El problema de fondo es este: si tu empresa trabaja de una forma concreta, forzarla dentro de un programa estándar puede salir caro. Si eliges mal, pagas dos veces: una con dinero y otra con tiempo.
La decisión correcta
Esta guía te ayuda a saber cuándo compensa crear, adaptar o integrar software en lugar de pagar licencias que no resuelven el fondo. Sin tecnicismos innecesarios. Sin promesas de vendedor. Con criterios que puedes usar antes de pedir una demo o firmar un contrato.
Qué deberías revisar antes de elegir
- Procesos propios que no encajan en herramientas estándar.
- Datos duplicados entre programas que no se hablan.

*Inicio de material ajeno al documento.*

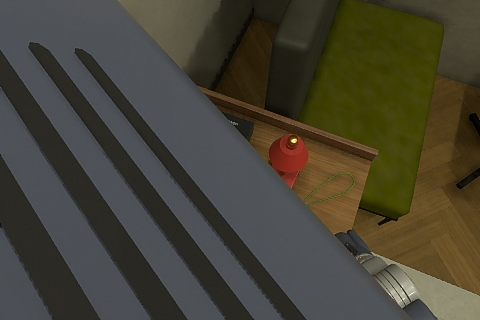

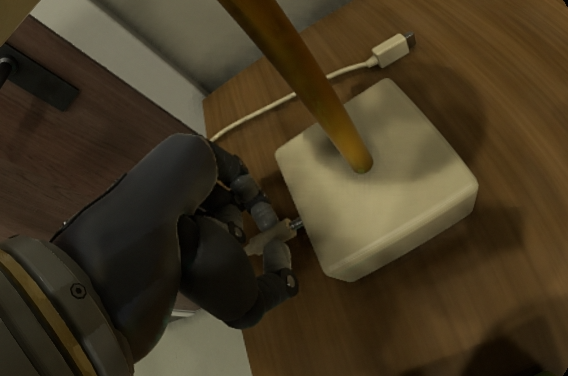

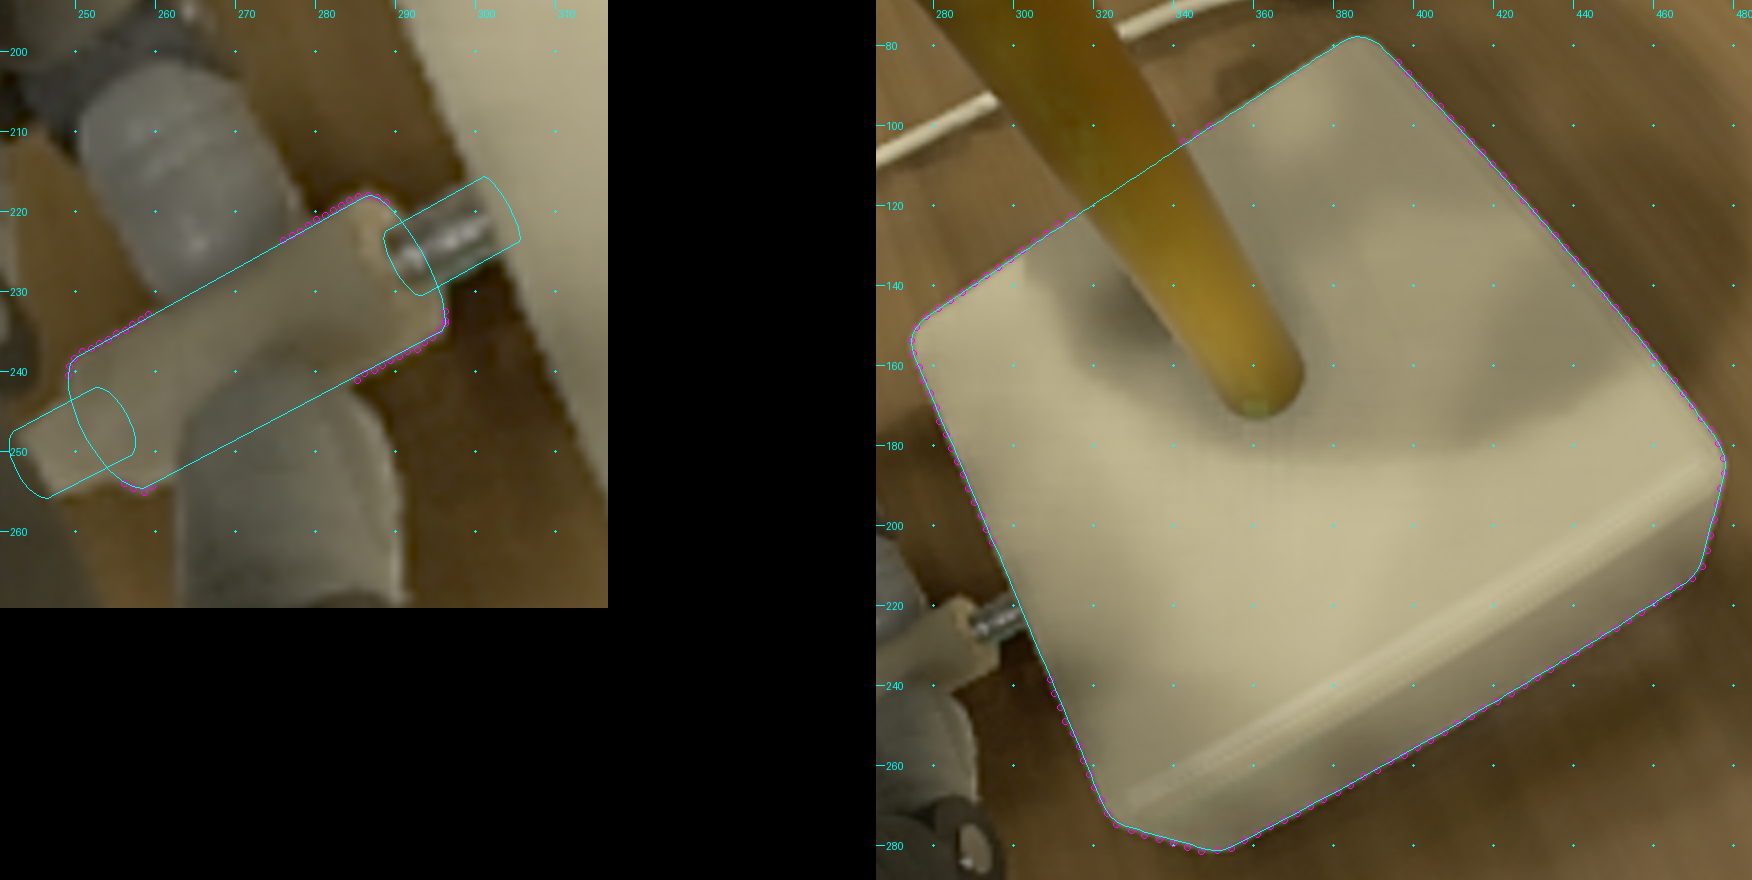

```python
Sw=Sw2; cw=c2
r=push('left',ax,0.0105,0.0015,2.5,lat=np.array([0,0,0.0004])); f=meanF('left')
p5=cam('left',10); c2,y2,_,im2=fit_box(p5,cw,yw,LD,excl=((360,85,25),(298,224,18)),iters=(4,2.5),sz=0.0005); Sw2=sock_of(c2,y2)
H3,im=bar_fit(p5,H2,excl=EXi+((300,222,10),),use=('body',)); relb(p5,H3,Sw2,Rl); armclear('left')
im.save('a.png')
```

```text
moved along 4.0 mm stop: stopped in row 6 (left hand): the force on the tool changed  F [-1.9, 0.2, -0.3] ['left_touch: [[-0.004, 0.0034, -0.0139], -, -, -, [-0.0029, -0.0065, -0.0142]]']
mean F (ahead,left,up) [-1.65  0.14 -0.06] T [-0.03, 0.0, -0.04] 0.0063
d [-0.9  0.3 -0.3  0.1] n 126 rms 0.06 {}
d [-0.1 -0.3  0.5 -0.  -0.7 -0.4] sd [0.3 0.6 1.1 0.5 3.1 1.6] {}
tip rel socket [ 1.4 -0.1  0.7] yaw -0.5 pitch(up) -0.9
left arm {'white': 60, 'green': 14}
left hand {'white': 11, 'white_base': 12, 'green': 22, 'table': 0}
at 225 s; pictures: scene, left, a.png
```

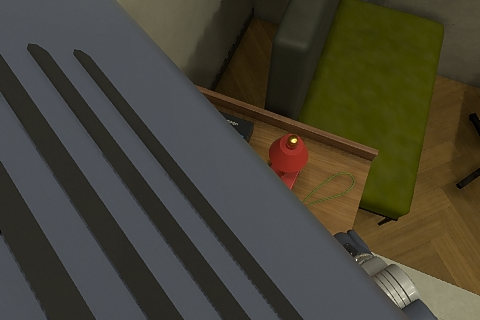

- Costes recurrentes por usuarios, módulos o licencias infrautilizadas.
- Necesidad de automatizar tareas repetitivas.
- Dependencia de Excel, Access o programas antiguos sin evolución.
La regla KISS
No empieces preguntando qué software tiene más funciones. Pregunta qué proceso quieres resolver, quién lo va a usar y qué pasará si mañana necesitas cambiar, exportar o integrar los datos.
Un software bueno no es el que más hace. Es el que hace bien lo que tu empresa necesita cada día.
Cuándo pedir ayuda
Si el problema es sencillo, una solución estándar puede bastar. Si hay integraciones, programas antiguos, procesos propios o requisitos legales, conviene revisar el caso antes de comprar por impulso.